HARM
Ahead the sky is winnowed to its smallest feature. Starred with damage, the body. What was promised, what was revealed. A long staircase of wounds. Behind: unseen error. Or accident. Harm winking on, a neon sign that says closed. Pain glued to each window. The rooms shadowed with harm. You offered anxiety, a harness made from care. Curved handle, intention. Harm a kind of adhesive. Skin clusters around the opening, ridged and thick. There are lighter and darker marks. They disclose. Paper echo, gesture. Bleakness along the spine of narrative. Harm flat as a swept floor. As a drawn planet. A bright story is requested. What will be touched? Machines, that flashing support, a threaded needle. And the body, sutured to harm.
It has been a while since I’ve seen a first poetry collection strike so well, and so hard. Harm (Richmond CA: Omnidawn Publishing, 2012) is the work of Los Angeles County writer Hillary Gravendyk, which includes a foreword by poet Brenda Hillman, that writes:
Harm is a collection of poems, some in short prose blocks, written in a great burst after the poet underwent major surgery. It is a cleanly and delicately paced volume, its pages sometimes punctuated by asterisks which suggest small flowers, snowflakes or abstract ink-breath. It is quiet, intense, and subtly beautiful work and, following in a long tradition of American poetry, is a book about both human and planetary illness, about the subjective experience of illness and the images that come to someone’s consciousness in a time of illness. Thoughts about personal fate and of the present earth in peril are contagious here. References to hospitals, to medical procedures and conditions are threaded with allusions to plants and to physical landscapes. Interiors trade place with exteriors; the meditating poet comes up for air in atmospheres that are literal and figurative. She transcends isolation and offers—not as palliative but as artistic practice—a sense of calm estrangement that often invokes an “other” in the work of a collective dream.

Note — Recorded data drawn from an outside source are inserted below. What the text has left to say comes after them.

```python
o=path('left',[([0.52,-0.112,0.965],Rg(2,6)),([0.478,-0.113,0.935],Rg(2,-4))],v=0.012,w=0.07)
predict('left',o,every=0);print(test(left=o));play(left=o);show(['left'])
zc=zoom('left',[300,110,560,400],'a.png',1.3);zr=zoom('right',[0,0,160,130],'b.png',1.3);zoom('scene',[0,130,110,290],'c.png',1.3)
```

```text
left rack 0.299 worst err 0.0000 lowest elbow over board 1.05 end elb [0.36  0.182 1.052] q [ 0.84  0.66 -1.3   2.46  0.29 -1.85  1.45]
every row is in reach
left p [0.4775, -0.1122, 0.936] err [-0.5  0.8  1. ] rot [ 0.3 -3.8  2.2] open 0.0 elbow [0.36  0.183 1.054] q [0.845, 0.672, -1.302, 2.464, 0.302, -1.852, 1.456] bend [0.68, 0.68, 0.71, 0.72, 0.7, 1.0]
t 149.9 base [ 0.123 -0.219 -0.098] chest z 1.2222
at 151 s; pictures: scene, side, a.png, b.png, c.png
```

In a collection built up predominantly of the prose poem, Gravendyk’s Harm writes through the space of illness (according to the press release, Gravendyk received a double lung transplant in September 2009), writing backwards through the dark, so that she might emerge from the other side, much in the way Sarah Manguso’s memoir The Two Kinds of Decay (New York NY: Farrar, Straus and Giroux, 2008) did on her own years of illness, and American poet Beth Bachmann’s poetry collection, Temper (Pittsburgh PA: University of Pittsburgh Press, 2009), wrote through grieving the murder of her sister by their father. In an interview with Omnidawn editor/publisher Rusty Morrison, included in the press package for the collection, Gravendyk says:
I wanted to offer a new narrative of the physical body constituted in perilous scenes of contact. Harm performs the loss of that fictive division between a unified body and its surrounding world. Terrifying and unlooked-for harmonies emerge in these poems, which dwell in a medicalized landscape where both the body and the land are monitored and laid bare. My intent was to trouble the idea of cure by recasting it in the terms of harm, to shift between warning and error, nature and the body. in the sense of Baudelaire’s “correspondences,” bloodclots externalize into “sunclots” and the air is “rusty with blood.” The book troubles the idea of cure by casting it also as a form of harm itself. Using versions of the prose poem and the lyric, I’m trying to navigate a landscape of extremity both frightening and filled with wonders. […] Part of what this book does is problematize the notion of “cure” by casting it as also a form of harm itself. The title “Harm” wants to trouble easy divisions between cure and harm, landscape and body, wakefulness and sleep. I think Harm drops a small bomb at the entry point of this book, forcing the reader to find their way in a place of partial ruin. That’s the hope, anyway.
There is such an incredible density to Gravendyk’s language, and this collection speaks to strength and frailty, of the human body and the natural world, and count among the finest prose poems I’ve read. This is very much a book of survival, and a deeper comprehension of just how close to the bone it can come. As she writes at the opening of the poem “THE SEVEN SINS OF MEMORY,” “Pain’s absence, like a footprint in snow // but the iron had eaten into my flesh // there was nothing, nothing to record.”
SAFEKEEPING
These were our secrets: samples from a charred heart, beak ligament, sharp fist of serpentine. We traded our phosphorous and filament for a ten-pin lock and were comforted. We knew that the right chemicals could make anything glow, knew that our discoveries were too delicate for exposure, and how distant, how troubling outside our rare cabinets! A little more protection and another specimen: clinging ring of iris, breath-bottle, bone, or scab. It was dangerous but it was ours for safekeeping. We wanted something coarser than blood to course through us: beeswarm and fiberglass. Wanted to glitter and wound and the same time.